Rouge est brillant à l'école mais ne supporte pas l'échec qui le met dans des colères folles et Bleu, rugbyman de talent qui stimule son équipe en transformant ce qui pouvait être un échec ou une défaite de son équipe en quelque chose de positif. Tsukuru, qui n'a pas de couleur dans son nom se trouve insignifiant par rapport aux autres, comme si ne pas avoir un nom de couleur ne pouvait que rendre la vie inintéressante.
Les couleurs (ou la couleur en général) ne doivent rien au hasard non plus. Noire et blanche ont chacune leur caractère et l'auteur pousse la réflexion jusqu'aux touches du piano, les noires et les blanches qui sont très pures, très intenses sur le piano et aussi différentes les unes des autres que le sont les deux héroïnes.
On pourrait dire qu'on est loin de « Kafka sur les rivage » où l'histoire est basée sur l'onirisme, l'imagination. Mais en fait pas temps que cela. Ici on a aussi un voyage, mais il ne situe pas dans le virtuel, c'est un voyage vers l'intérieur du héros qui recherche pourquoi les traumatismes du passé qu'il croyait avoir dépassés en les enfouissant très profondément dans sa mémoire, sont à l'origine de ses difficultés dans sa vie d'aujourd'hui, notamment dans sa vie amoureuse.
Dans ce roman aussi, le rêve est important. Tsukuru fait des rêves érotiques, impliquant Blanche et Noire, ou des cauchemars comme on en trouvait dans Kafka, et on retrouve la même fascination pour le sexe, la nudité, avec des détails très concrets mais jamais de vulgarité dans l'écriture, (l'obsession de la propreté aussi).

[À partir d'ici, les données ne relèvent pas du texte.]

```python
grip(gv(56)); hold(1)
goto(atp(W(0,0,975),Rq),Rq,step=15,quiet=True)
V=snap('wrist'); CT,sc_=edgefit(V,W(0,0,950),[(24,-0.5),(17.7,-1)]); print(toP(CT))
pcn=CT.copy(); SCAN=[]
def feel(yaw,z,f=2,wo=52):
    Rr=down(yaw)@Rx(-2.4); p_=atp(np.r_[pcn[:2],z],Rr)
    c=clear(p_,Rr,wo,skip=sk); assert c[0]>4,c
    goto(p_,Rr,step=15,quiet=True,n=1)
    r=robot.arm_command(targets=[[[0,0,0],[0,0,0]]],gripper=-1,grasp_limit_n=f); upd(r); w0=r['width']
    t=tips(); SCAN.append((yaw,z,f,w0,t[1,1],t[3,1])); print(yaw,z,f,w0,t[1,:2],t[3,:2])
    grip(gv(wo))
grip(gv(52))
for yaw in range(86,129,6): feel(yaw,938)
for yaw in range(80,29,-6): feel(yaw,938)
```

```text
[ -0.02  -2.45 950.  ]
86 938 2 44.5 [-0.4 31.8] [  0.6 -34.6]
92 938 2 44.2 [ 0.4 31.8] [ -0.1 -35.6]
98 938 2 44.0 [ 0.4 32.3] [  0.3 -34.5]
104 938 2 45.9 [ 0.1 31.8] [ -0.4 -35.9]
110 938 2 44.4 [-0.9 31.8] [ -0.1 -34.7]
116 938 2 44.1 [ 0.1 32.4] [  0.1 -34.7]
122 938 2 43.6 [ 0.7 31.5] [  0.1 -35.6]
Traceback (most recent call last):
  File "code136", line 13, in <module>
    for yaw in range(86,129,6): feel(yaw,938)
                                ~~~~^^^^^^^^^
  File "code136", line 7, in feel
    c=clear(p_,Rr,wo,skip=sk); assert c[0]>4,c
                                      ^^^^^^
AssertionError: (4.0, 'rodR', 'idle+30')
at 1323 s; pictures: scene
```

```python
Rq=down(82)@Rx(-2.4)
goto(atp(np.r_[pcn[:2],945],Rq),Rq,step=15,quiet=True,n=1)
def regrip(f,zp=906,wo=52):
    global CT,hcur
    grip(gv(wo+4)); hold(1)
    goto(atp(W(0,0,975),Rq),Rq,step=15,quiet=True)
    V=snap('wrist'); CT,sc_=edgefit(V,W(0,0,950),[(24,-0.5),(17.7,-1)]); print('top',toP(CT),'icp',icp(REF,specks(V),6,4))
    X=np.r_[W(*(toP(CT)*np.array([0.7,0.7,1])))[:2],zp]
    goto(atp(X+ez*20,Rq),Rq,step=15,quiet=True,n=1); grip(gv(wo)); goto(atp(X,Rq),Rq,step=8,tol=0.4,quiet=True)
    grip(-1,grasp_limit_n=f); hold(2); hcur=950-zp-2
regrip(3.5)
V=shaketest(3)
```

C'est un livre très fort, qui fait réfléchir en même temps qu'il nous emmène dans une belle promenade, au Japon (retour vers Nagoya) et en Europe où il n'hésite pas à aller retrouver Noire pour avoir l'explication, lui qui n'est jamais sorti du Japon. Il le fait à la demande de sa copine avant de s'engager dans une relation amoureuse stable, mais il est convaincu qu'elle a raison, il ne le fait pas pour lui faire plaisir.
Vous l'aurez compris, c'est mon premier coup de coeur parmi les romans de la rentrée littéraire. J'aime profondément le style de cet auteur, ses descriptions, sa sensibilité quand il évoque la musique et les blessures de ses héros. C'est le deuxième roman que je lis de cet auteur et je suis encore plus sous le charme que pour «
Kafka sur le rivage » car Murakami est allé encore plus loin dans la réflexion. Son roman est bien construit, ciselé même, chaque personnage, chaque ressenti, chaque action, tout a été sculpté.